Voltando ao vocabulês das redes sociais, sempre via a sigla -pap- em sites de artesanices e passei a usar a expressão no automático após descobrir que significa passo a passo. Aprendi e sempre ensino e me acho o máximo por saber, que até pouco tempo eu não sabia, o significado da sigla -tag-. Vale primeiro a explicação enciclopédica que parece mais a segunda explicação do professor de matemática quando eu dizia que não entendi a primeira, invariavelmente piorava. Vamos lá para uma explicação técnica: "Tags são estruturas de linguagem, de marcação, contendo instruções, tendo uma marca de início e outra de fim para que o navegador possa renderizar uma página". Oi??? esse rendenizar do final então. Corri para o moderno pai dos burros. Em tempo, rendenizar é o "processo pelo qual pode-se obter o produto final de um processamento digital qualquer".

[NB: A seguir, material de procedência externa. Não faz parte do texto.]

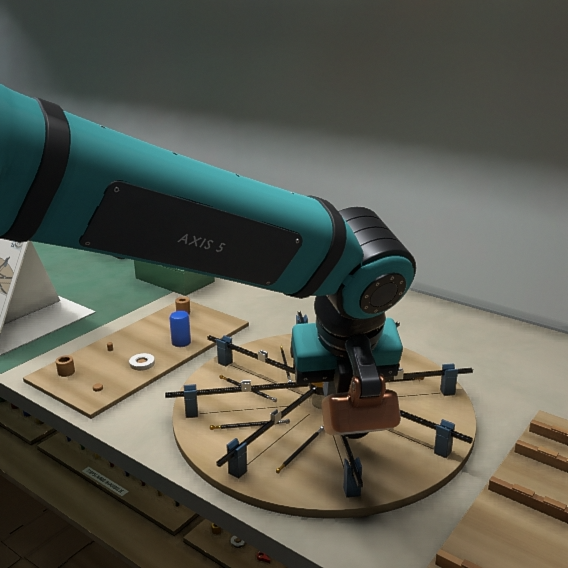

A explicação para mim entendível é que são palavras-chaves, usadas para agrupar diversas mensagens que tratam do mesmo assunto. Todo usuário pode criar ou comentar uma Tag no no seu blog. Tags são a cereja do bolo e criadoras de álbuns no Instagram. O que determina uma Tag é o símbolo "#" que deve ser digitado antes do assunto desejado.

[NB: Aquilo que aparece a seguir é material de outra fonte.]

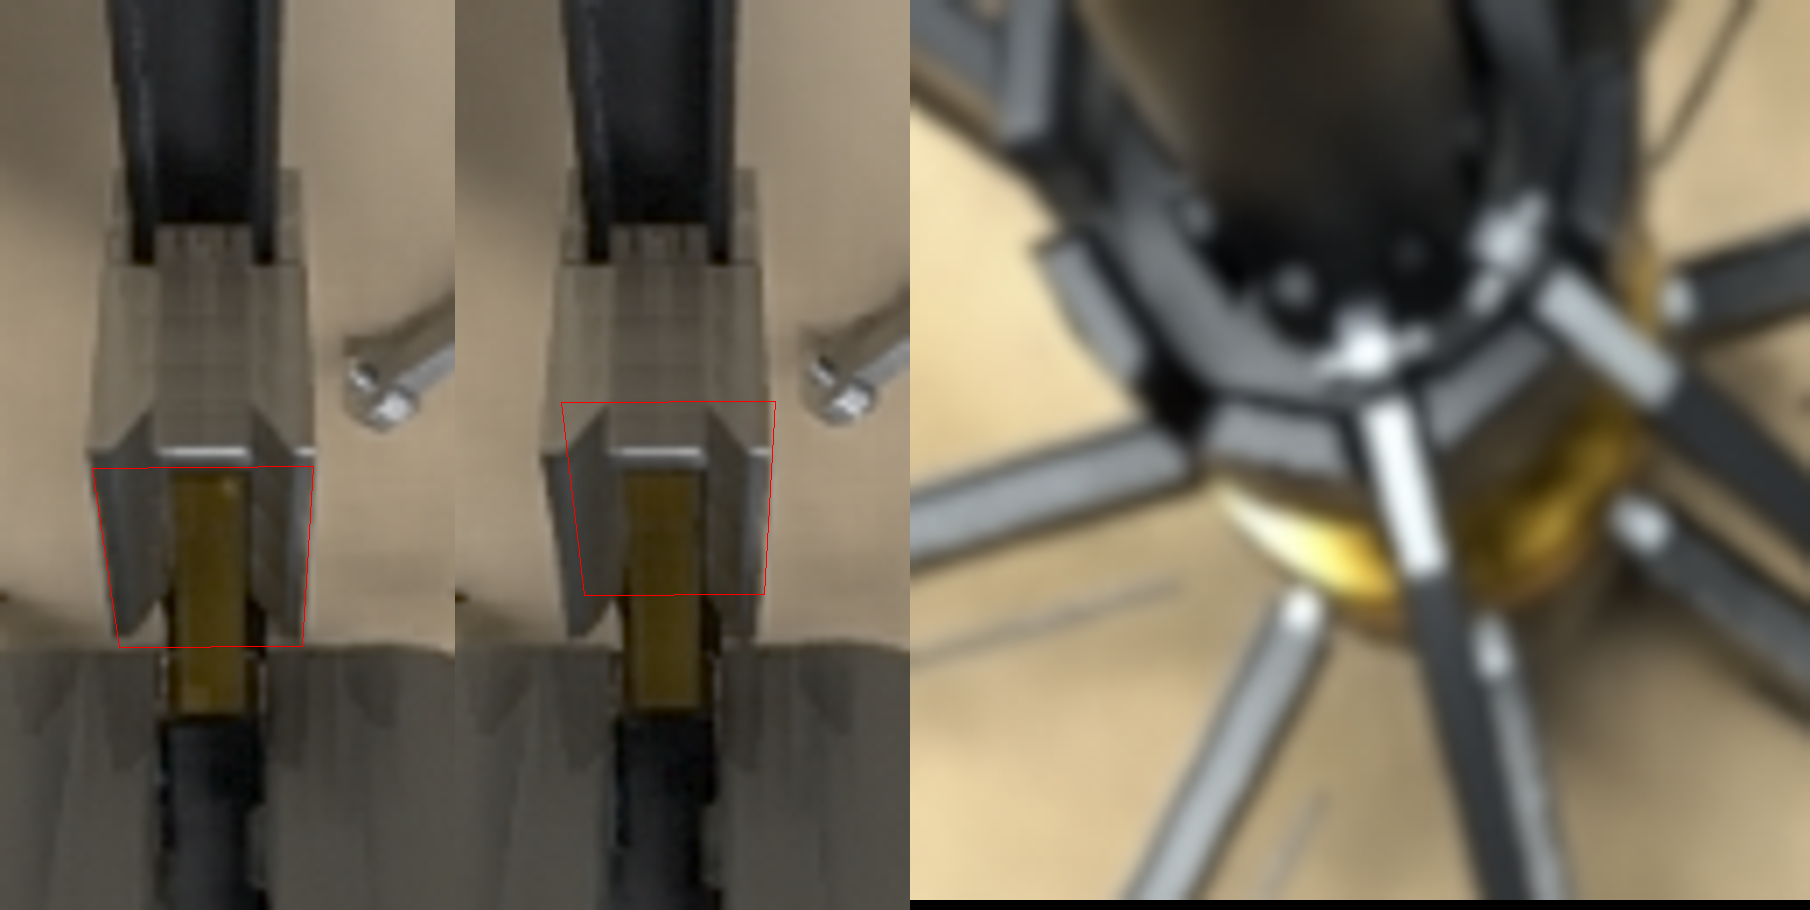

Acho sempre bom saber o significado, ensinar e usar palavrinhas novas e velhas, formais ou locais pouco usadas. Enriquece o vocabulário e é um toque de bossa. Falando em bossa e palavras, tive por mais de um semestre na época da faculdade um professor de Língua Portuguesa, um senhor, veterano na instituição, todo cheio de pose, garbo e cara fechada, que todo mundo corria para secretaria para fugir de sua turma e eu fazia questão de pegar, tipos desafio, por ser ariana ousada, para não deixar ele ficar naquela de temido e também porque o cabra tinha um vocabulário de juiz de Direito, falava bonito. E das muitas coisas que ele falava e eu não sabia o que era, eu pesquisava e eis-me aqui, explicando para arrematar, uma palavra aprendida de uma expressão que ele usava em quase todas as aulas: "erro crasso", assim como exigia em todas elas silêncio sepulcral.

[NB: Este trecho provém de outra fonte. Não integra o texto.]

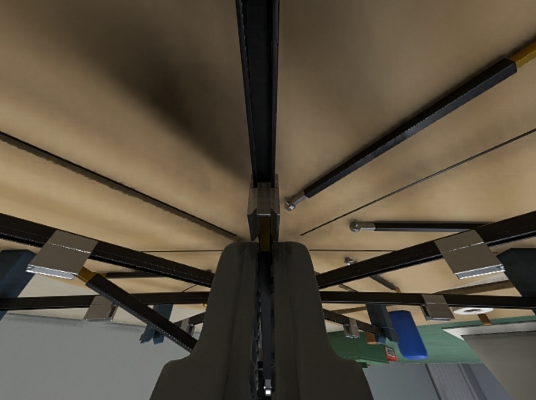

Na Roma antiga havia o Triunvirato (muito chique essa palavra e com cheiro de aulas de história, que quem teve bons professores lembra, eu lembro: poder dividido por três generais). O primeiro dos Triunviratos foi formado pelo nightmare time (antônimo de dream time, time de pesadelos em bom português): Caio Júlio, Pompeu e Crasso. Este último foi incumbido de atacar um pequeno povo chamado Partos. Confiante da vitória e arrogante de formação ele resolveu abandonar todas as formações e técnicas romanas e simplesmente atacar e para piorar escolheu um caminho estreito e de pouca visibilidade. E o pequeno povoado conseguiu vencer os romanos. Desde então, sempre que alguém tem tudo para acertar, mas comete um erro estúpido, chama-se de erro Crasso. Adoro essa história!

24 de setembro de 2014

Feito com amor



Eis-me aqui com a prometida doce indicação da mais nova doçura de Salvador, a Feito com Amor, confeitaria artesanal que no cardápio (clica aqui para ver no álbum do face, adiciona no What´s ou manda e-mail), dentre as muitas maravilhas tem: Cookies de Canela com Chocolate, Naked Cake de Baunilha, recheio de Doce de Leite e Coco, cobertura de Chantilly e Frutas da estação. Tem Torta de Limão, Bolos com Glacê "Retrô" (aquele com gostinho de limão, que ninguém mais faz) e outros sabores "retrôs", inovadores e mistos (ao gosto do freguês) e sabores clássicos e caseiros como Bolo de Fubá, Bolo de Milho, Bolo de Aipim. Tem Torta de Coco Queimado, de Maçã e de Banana. Tem Bolos de Pote, Sequilhos, Broa, Rocambole com Estampa e uma infinidade de receitices, sabores, tamanhos, preços, tudo com um toque de arte e poesia. 
Esse: Tem isso e tem aquilo do meu anúncio ficou parecendo chamado de feirante ou de banquinha de quermesse. Amo shoppings, mas também amo feiras e quermesses e amava as barraquinhas de São João da escola, onde nós, Mel e eu, já vendemos muitos bolos e gostosuras em pratinhos margeados por babados e flores de papel crepom colorido.
Como diz Silvio Santos, eu provei, meu irmão provou, minha mãe provou (muitos risos). Vale provar e encomendar pela qualidade dos produtos, pelo compromisso, simpatia e doçura dessas empreendedoras (ela tem uma sócia, Manú) e também pelo meu depoimento pessoal, de uma das maiores docerias aqui do pedaço, não ter muitas vezes os sabores queridinhos, como a Torta búlgara com sequilhos por exemplo e o atendimento ser do tipo: - Nem sonhe que não tem! - Para conseguir achar esse sabor é difícil! Outra dia numa outra pop, após eu ir algumas vezes atrás de Torta de maçã com amêndoas, em falta total nas mil cafeterias aqui de Salvador (vou nas de bairro as tops), a moça disse: - Tem no cardápio senhora, mas nunca tem! Oi??? Fala sério! Vale conferir e por enquanto para quem não for daqui o sabor e a doçura da Feito com Amor também vai via Sedex. Oxalá vire uma franquia interestadual, quem por aqui passei já viu aqui e sabe que é bom.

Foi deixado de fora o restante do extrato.